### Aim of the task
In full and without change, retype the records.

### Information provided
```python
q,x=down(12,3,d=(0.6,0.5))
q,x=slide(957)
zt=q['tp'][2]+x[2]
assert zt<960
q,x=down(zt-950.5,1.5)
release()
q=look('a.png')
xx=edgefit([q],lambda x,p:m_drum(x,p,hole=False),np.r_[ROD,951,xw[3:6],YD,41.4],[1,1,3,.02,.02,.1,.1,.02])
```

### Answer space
```python
q,x=down(12,3,d=(0.6,0.5))
q,x=slide(957)
zt=q['tp'][2]+x[2]
assert zt<960
q,x=down(zt-950.5,1.5)
release()
q=look('a.png')
xx=edgefit([q],lambda x,p:m_drum(x,p,hole=False),np.r_[ROD,951,xw[3:6],YD,41.4],[1,1,3,.02,.02,.1,.1,.02])
```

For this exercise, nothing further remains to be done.